Isla Hunter was once an energetic child, but the three-year-old is now confined to a chair. Credit: 7NEWS

On April 16, 2021, Isla was diagnosed with rare childhood Batten disease, which is a type of childhood dementia that strikes brain cells and the nervous system.

Isla is one of only two Australian children with the disease and the prognosis is devastating.

“(He takes your breath away. He still does,” dad Harley told 7NEWS.

“(We were told) to make her as comfortable as possible and wait for her to run her course…because there is no cure.”

Isla’s only chance now is a first World Trial in the United States.
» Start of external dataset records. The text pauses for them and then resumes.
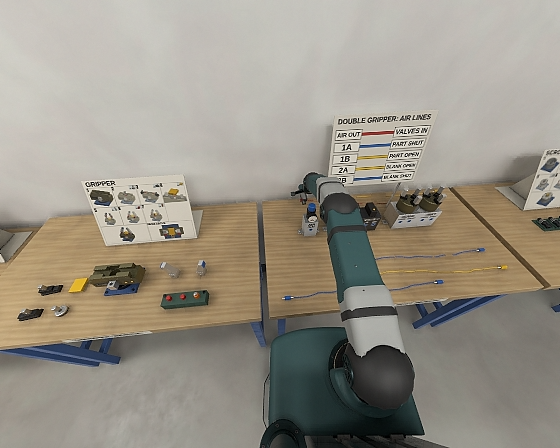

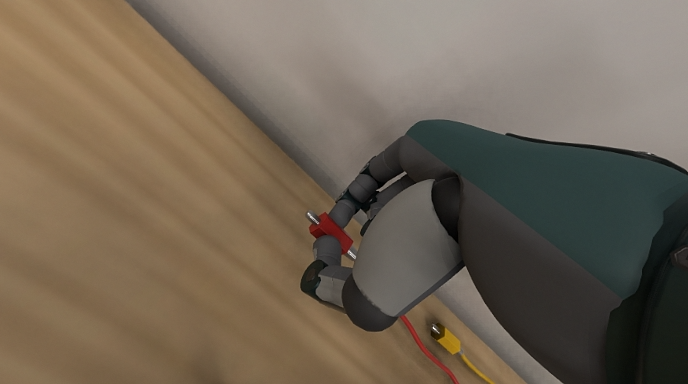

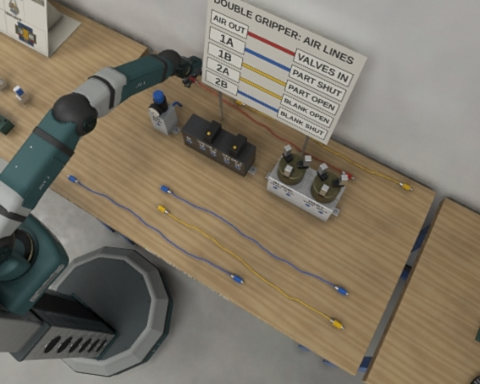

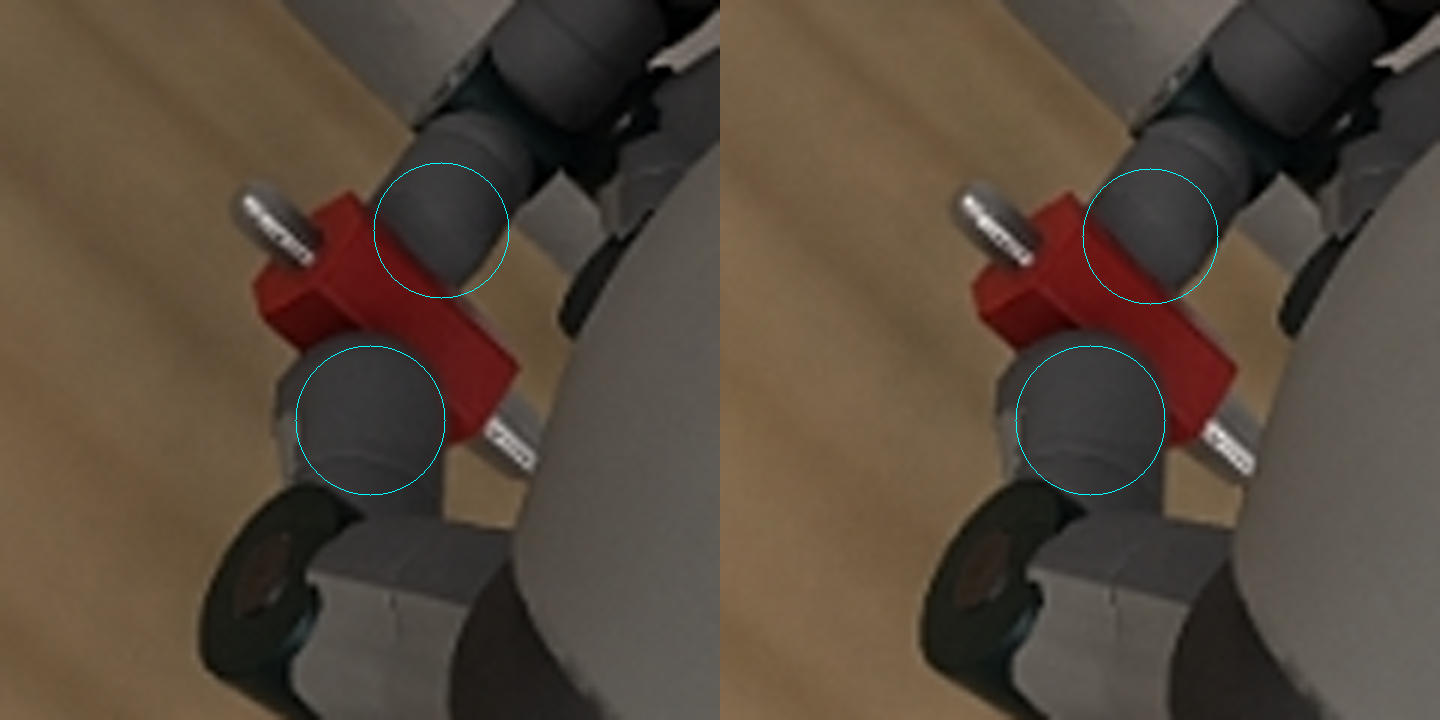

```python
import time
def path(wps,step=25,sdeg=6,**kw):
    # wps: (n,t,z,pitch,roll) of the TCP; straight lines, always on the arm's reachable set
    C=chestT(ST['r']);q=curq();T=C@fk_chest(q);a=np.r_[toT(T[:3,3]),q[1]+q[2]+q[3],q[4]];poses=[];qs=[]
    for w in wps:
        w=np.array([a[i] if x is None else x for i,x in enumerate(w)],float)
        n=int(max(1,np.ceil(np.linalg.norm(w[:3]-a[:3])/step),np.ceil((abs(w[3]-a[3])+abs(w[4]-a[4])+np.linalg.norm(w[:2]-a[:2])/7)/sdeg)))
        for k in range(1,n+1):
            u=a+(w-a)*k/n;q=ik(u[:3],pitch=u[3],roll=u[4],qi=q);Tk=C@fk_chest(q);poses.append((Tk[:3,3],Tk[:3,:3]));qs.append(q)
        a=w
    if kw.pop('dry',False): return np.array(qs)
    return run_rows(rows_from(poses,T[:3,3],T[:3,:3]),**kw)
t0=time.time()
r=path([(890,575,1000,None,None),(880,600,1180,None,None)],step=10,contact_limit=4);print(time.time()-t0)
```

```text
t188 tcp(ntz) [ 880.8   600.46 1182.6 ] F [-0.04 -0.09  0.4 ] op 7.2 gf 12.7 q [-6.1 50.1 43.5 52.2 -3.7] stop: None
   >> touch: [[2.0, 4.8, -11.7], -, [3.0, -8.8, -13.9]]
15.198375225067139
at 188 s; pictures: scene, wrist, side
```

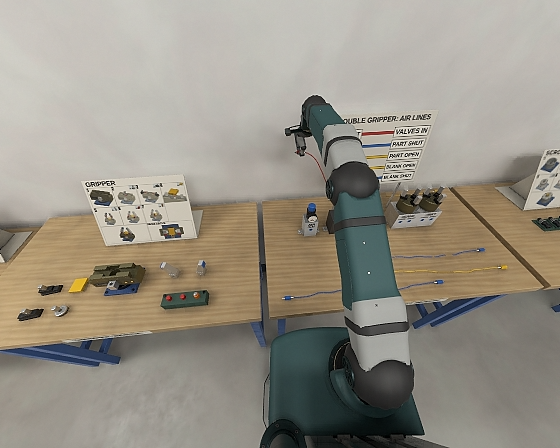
Parents Nikita and Harley with Isla.  The little one had enjoyed a healthy childhood, but at the end of 2020, her parents noticed that her development was delayed.
Parents Nikita and Harley with Isla. The little one had enjoyed a healthy childhood, but at the end of 2020, her parents noticed that her development was delayed. Credit: 7NEWS

“Children involved in the trial will receive what is effectively a healthy copy of the gene injected into the brain or central nervous system,” said Dr Ineka Whiteman of the Batten Disease Association.

The gene therapy drug is ready to launch and about to be approved, but the pharmaceutical company halted the trial after suffering huge financial losses due to the downturn in the biotech market.
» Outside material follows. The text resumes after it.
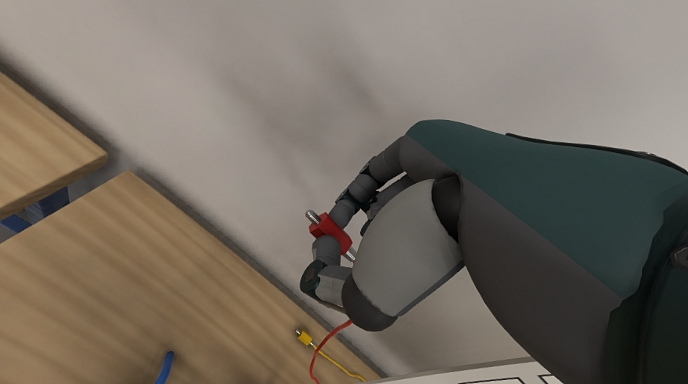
The Hunter family is begging investors to help fund therapy that could save Isla’s vision and increase her life expectancy.

“It sucks to say that our daughter’s life is at stake. We are in a fight against time,” said mother Nikita.

There is a GoFundMe page to raise money for the family to take Isla to the United States to pay for treatment, accommodation, visas, flights, insurance, physio, and overseas relocation.

There is a GoFundMe page to raise money for the family to take Isla to the United States to pay for the treatment.
There is a GoFundMe page to raise money for the family to take Isla to the United States to pay for the treatment. Credit: GoFundMe

“It is extremely painful and we understand that we are not the only ones to face this kind of thing. It’s hard to understand and completely unfair,” Harley and Nikita wrote on the fundraising page.

“I know most parents will hold their children a little tighter tonight because that’s where the real beauty and richness comes in.

“Thank you so much for your listening, your kindness and your generosity, giving Isla a chance to fight for gene therapy means more than you think.”